S’agissant des obstacles et difficultés entravant la réalisation de ces projets de développement, l'atelier, présidé par le ministre de l'Energie, Abdelmadjid Attar a formulé plusieurs observations, notamment le manque de coordination intersectorielle et la nécessaire identification des spécificités des zones d'ombre, des conditions d'éligibilité aux projets de développement et des projets urgents.

De même qu’il a été relevé l’inscription de grands projets ne permettant pas la prise en charge rapide des besoins urgents des citoyens et que la priorité dans le choix des projets ne répond, parfois pas, aux attentes des habitants des zones d'ombre. La lourdeur des procédures administratives ou de l'incapacité des entreprises de réalisation ont été pointées dans le retard du parachèvement de certains petits projets.

Par ailleurs, les mesures préventives contre la propagation du Coronavirus ont impacté la démarche de prise en charge des zones d’ombre, a-t-on noté de même source.

Dans le but de recadrer le programme de prise en charge du développement des zones d’ombre pour réduire les disparités entre les régions du pays, il faudra, selon le rapport, axer les projets sur quatre objectifs stratégiques, à savoir la généralisation du raccordement de la population réseaux (eau, électricité, gaz et assainissement) le désenclavement des régions éloignées et des zones montagneuses isolées, l’amélioration des services de santé, d’enseignement et de jeunesse, outre la diversification des capacités économiques et artisanales des régions enclavées.

Pour atteindre ces objectifs, les travaux de l’atelier ont conclu à plusieurs recommandations, dont l’actualisation de la cartographie des zones d’ombre, l’adaptation des projets inscrits à la nature de la région, la satisfaction des besoins exprimés par la population et la priorisation des projets qui ne demandent pas un grand financement et de longs délais de réalisation.

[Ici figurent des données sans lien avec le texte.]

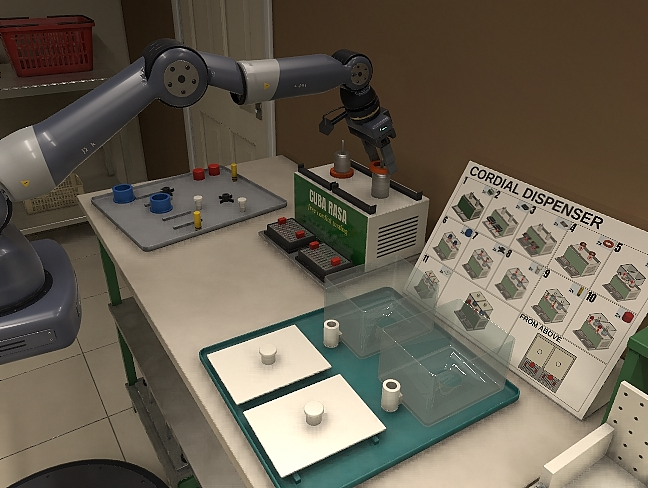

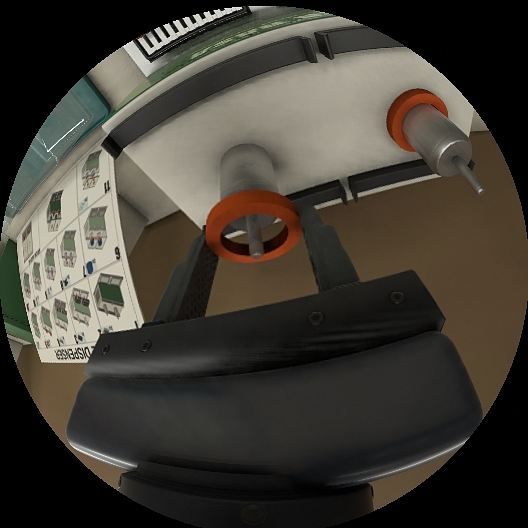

Concernant la diversification des ressources de financement, il a été préconisé la mobilisation des différentes ressources locales ou centrales disponibles, la création d’un Fonds national dédie aux zones d’ombre, l’affectation d’un programme spécial au titre des Plans de développement communaux à hauteur de 50 Mds de DA dans le cadre des lois de Finances 2021 et 2022, exclusivement destiné à la prise en charge des zones d’ombre.

De même qu’a été recommandée la contribution du secteur de l’Habitat à la réalisation des réseaux au niveau des agglomérations.

Concernant l’association des composantes de la société civile à la prise en charge des besoins des zones d’ombre, l’accent a été mise sur la nécessité d’activer la participation des habitants des zones d’ombre à la détermination des priorités des projets, d’encourager les initiatives de gestion participative des projets réalisés et d’élargir la couverture sociale et la prise en charge sanitaire au niveau de ces zones.

 

 Pour ce qui est du suivi et de la vigilance, l’atelier a conclu de la nécessité de mettre en place un système de suivi au niveau de chaque wilaya, à même de veiller au suivi et à la mise en œuvre des projets, de créer un mécanisme sous l’autorité des walis de la République, avec la participation des services techniques, chargé de veiller au suivi continu de la mise en œuvre des projets.

S’agissant de la création des activités économiques et de postes d’emploi dans les zones d’ombre, les participants de l’atelier ont proposé la levée de gel sur les autorisations de transport collectif, dans le but de créer des lignes au profit des zones d’ombre et la création d’activités économiques et artisanales, notamment à travers l’appui aux crédits sans intérêts octroyés par les dispositifs de l’Etat.

L’atelier a souligné que la prise en charge des zones d’ombre, telle que soulignée par le Président de la République, requiert la mobilisation de tous les secteurs, les ressources de financement disponibles et des différents appareils de l’Etat, notamment au niveau des secteurs ministériels concernés, et ce, dans le but d’une intervention rapide et efficiente, en associant de manière efficace la société civile afin de mener à son terme le programme d’urgence au profit des zones d’ombre.